Vereine wirken wie ein Seelenpflaster
Eine vielfältige Landschaft aus Vereinen, Brauchtum und Ehrenamt bildet den Kitt der Stadtgesellschaft. Warum eben dieser für die Gemeinschaft so wichtig ist.
Ehrenamt und Brauchtum, zwei Begriffe, deren Verbindung nicht wenigen Menschen schwerfällt. Das Ehrenamt wird häufig mit Tätigkeiten im Rettungsund Sozialdienst in Verbindung gebracht, das Brauchtum mit Feiern, Spaß und Geschichte(n). Aber gerade das lokale Brauchtum hat einen sehr engen Bezug zu allem, was mit der klassischen ehrenamtlichen Betätigung zu tun hat.
„Wenn die Schützenvereine feiern und dabei die Stadt mit Leben erfüllen, tun sie das nicht, um sich selbst zu feiern, sondern um Frohsinn gepaart mit Traditionen zu teilen“, so Karl Heinz Schneider, Ehrenvorsitzender der St. Sebastiani Bruderschaft in Ratingen. Die Schützenvereine, einst als wehrhafter Teil der Stadt- und Landbevölkerung gegründet, erfüllen auch heute noch vielfältige Aufgaben, die nicht vordergründig sichtbar sind. Entgolten werden diese Aufgaben in der Regel nicht und erfolgen somit genauso ehrenamtlich wie die Bereitschaft in der Freiwilligen Feuerwehr.
Die starke Gemeinschaft der Vereine und deren vielfältige Aktivitäten kleben so manches Seelenpflaster und verbinden mit ihrer Gesprächsbereitschaft so manchen Bruch, ganz ähnlich wie rein karitative, soziale und auch kirchliche Vereine und Gesellschaften, die durch die Arbeit der Brauchtumsvereine unterstützt werden.
„Dass meist finanzielle Unterstützung durch die Schützen erfolgt, tut dem Gemeinsinn der Aktion keinen Abbruch,“so Eckhard Franken, Ehrenplatzwart und langjähriger Organisator der Bruderschaft, „es kommt letztendlich darauf an, das wir als Schützen dem Namenssinn verpflichtet sind, unsere Stadt zu schützen und zu stärken“.

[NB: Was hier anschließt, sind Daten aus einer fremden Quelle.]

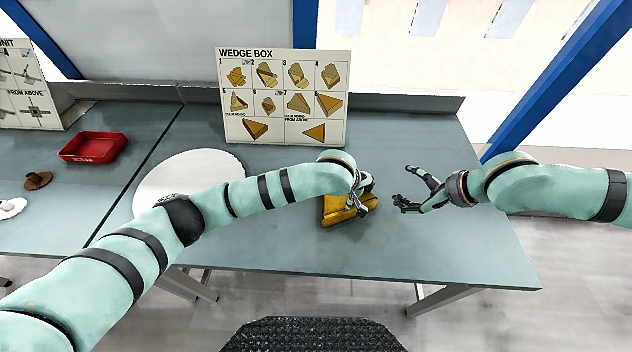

Das „Brauchtum in allen Facetten ist der Kitt der Gesellschaft“, so Andreas Kellersmann, Chef der Lintorfer Bruderschaft. Jahrhunderte alte Traditionen müssen auch mal auf den Prüfstand und dem modernen Zeitgeist angepasst werden, ohne dabei jedoch ihre Identität aufzugeben oder rituelle Bräuche ganz in Vergessenheit geraten zu lassen. Aus dem geselligen Zusammensein
und den gemeinsamen Gesprächen entwickeln sich viele Ideen, die in die Tat umgesetzt werden und dabei häufig dem Gemeinwohl dienen.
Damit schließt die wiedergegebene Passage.